Helen se inclinó un poco de lado mientras se levantaba, se apartó de la mesa y sacó una escopeta de dos cañones de noventa centímetros de longitud y doce milímetros de calibre. Sujetó la culata entre el antebrazo y el costado, apoyando aquélla en la cadera derecha. Los cuatro nos la quedamos mirando, hechizados por la aparición de un arma tan peligrosa en manos de una persona que un nanosegundo antes parecía totalmente inofensiva y ajena a todo. El efecto, por desgracia, lo echaba a perder la edad, porque la pobre veía tan mal que apuntaba a la ventana, no a Gilbert, detalle que no se le escapó al interesado. Este hizo una mueca y exclamó:
– ¡Oiga! Aparte ese arma.
– Aparte usted la suya si no quiere conocer el más allá -dijo Helen. Reculó hacia la pared, dueña totalmente de la situación de no ser por el asunto de la puntería, que no era para tomárselo a risa. La prieta carne de los brazos le temblaba y saltaba a la vista que apenas podía sostener el cañón del arma, incluso apuntando mal. El corazón me empezó a latir con fuerza. Esperaba que Gilbert disparase en cualquier momento, pero por lo visto no se había tomado en serio a Helen.
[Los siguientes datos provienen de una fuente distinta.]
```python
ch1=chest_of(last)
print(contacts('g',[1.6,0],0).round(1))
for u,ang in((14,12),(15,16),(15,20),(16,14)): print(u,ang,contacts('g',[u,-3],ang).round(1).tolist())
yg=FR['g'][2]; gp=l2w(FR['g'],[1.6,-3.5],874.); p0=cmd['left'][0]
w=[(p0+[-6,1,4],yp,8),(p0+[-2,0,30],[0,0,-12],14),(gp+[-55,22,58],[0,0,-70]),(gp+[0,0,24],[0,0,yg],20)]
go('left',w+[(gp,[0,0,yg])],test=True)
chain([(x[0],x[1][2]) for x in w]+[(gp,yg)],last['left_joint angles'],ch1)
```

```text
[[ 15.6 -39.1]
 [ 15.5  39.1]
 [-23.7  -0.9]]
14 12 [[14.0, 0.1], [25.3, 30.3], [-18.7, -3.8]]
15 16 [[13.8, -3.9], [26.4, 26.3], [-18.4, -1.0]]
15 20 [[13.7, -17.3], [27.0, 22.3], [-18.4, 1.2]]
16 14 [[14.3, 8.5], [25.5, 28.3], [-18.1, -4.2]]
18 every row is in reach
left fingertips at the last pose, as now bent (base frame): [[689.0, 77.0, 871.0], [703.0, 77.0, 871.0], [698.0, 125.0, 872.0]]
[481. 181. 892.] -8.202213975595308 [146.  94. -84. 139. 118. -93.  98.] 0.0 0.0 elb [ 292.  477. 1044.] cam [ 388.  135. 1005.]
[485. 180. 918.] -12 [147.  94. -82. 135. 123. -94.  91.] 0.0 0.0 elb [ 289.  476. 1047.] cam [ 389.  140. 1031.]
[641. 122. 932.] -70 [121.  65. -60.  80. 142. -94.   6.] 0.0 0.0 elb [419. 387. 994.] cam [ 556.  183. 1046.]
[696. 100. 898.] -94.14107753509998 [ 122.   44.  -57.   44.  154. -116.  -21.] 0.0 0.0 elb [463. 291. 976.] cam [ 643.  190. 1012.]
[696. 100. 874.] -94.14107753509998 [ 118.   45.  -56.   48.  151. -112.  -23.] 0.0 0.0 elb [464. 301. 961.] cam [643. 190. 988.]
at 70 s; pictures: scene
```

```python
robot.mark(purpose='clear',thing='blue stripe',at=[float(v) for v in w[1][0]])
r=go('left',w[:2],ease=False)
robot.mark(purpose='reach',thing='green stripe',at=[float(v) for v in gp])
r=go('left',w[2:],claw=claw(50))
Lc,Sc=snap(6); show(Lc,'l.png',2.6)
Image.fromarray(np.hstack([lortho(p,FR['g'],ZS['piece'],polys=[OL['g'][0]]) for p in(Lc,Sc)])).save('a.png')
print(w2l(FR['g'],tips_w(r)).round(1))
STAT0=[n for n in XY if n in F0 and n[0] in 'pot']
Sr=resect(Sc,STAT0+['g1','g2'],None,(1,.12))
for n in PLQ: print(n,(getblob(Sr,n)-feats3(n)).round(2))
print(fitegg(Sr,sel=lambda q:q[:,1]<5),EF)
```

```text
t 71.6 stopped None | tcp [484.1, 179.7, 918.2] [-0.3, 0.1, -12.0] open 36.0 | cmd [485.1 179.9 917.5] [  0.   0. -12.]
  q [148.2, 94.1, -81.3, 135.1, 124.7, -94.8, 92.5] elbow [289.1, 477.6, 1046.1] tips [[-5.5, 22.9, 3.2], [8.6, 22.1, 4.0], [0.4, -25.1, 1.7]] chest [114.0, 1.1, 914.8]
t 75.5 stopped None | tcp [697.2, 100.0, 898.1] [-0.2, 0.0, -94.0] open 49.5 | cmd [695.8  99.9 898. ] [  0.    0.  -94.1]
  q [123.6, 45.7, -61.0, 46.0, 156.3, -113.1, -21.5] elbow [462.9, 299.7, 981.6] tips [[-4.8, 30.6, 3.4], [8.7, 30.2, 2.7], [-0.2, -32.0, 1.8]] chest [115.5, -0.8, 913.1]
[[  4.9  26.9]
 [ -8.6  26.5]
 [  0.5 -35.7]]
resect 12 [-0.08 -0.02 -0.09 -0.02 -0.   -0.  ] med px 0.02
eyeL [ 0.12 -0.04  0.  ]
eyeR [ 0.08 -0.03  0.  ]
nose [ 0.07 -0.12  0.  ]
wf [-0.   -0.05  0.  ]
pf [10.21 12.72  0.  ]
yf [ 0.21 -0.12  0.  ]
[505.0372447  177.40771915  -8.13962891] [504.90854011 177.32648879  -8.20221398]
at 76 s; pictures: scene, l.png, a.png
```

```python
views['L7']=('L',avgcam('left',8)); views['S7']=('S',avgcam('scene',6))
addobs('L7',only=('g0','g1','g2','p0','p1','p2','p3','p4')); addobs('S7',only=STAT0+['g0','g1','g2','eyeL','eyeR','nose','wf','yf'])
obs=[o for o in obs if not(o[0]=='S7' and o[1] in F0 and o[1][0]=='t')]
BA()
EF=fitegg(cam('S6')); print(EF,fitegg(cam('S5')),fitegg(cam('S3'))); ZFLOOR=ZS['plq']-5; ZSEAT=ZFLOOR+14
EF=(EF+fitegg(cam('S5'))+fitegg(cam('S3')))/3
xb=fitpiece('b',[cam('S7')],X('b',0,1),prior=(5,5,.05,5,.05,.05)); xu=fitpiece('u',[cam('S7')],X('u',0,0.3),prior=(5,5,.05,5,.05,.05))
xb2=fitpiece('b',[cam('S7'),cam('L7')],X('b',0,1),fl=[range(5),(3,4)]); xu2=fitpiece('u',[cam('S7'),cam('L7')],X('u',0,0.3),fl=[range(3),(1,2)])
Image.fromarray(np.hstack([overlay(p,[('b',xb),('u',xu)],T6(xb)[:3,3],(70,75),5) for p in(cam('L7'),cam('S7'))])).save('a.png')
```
– Esa escopeta pesa mucho -dijo Gilbert-. ¿Seguro que la puede sostener?
– Un rato -dijo Helen.
– ¿Cuánto pesa? Tres kilos y pico, ¿no? Parece una bagatela hasta que se soooostiene un buen rato. -Prolongó la primera sílaba de «sostiene» para recalcar el hecho y me sentí agotada sólo de oírla, pero no pareció hacer mella en Helen.
– Pienso apretar el gatillo mucho antes de que se me cansen los brazos. Quien avisa no es traidora. Un cañón está cargado con perdigones del nueve y en el otro hay un misil de precisión que se te llevará la cara por delante.
Gilbert volvió a reír. Por lo visto era verdad que le hacía gracia la actitud de la anciana.
– Vamos, Helena de Troya, ésas no son formas. ¿Y la artritis? Creía que le dolía mucho.
– Es verdad. Me duele. Me afecta a todas las articulaciones, menos a la del índice. Fíjate. -Helen giró el cañón hacia la izquierda, apuntó a Gilbert y apretó el gatillo. ¡Bum! Vi un chorro de chispas amarillas. El estampido fue ensordecedor, llenó la cocina entera. De la boca de los cañones brotó una furiosa ola de aire y gas, seguida de un aro de humo. La masa de perdigones pasó rozando la oreja derecha de Gilbert, siguió su trayectoria ascendente e hizo añicos la ventana de la cocina. Los perdigones periféricos le arrancaron el lóbulo y la parte superior del hombro, y los haces del material proyectado le arañaron el cuello, pintándoselo de sangre. Laura dio un grito y se arrojó al suelo, pero yo llegué antes que ella. La sobresaltada reacción de Ray volcó su silla. Gilbert gritó de dolor e incredulidad, levantando las manos. La pistola que empuñaba dio un salto hacia delante y resbaló en el suelo.
El retroceso había lanzado a Helen contra la pared, mientras los cañones salían despedidos hacia arriba y la culata le asestaba un golpe en la cadera. Se recuperó y volvió a colocar la escopeta en posición, lista para hacer fuego. Gilbert tenía la mejilla derecha embadurnada de rojo como si sufriera una alergia repentina, y la sangre comenzaba a extendérsele por el pelo, encima de la oreja derecha. El aire olía al perfume acre de la pólvora y percibí al instante un sabor dulzón al final de la lengua.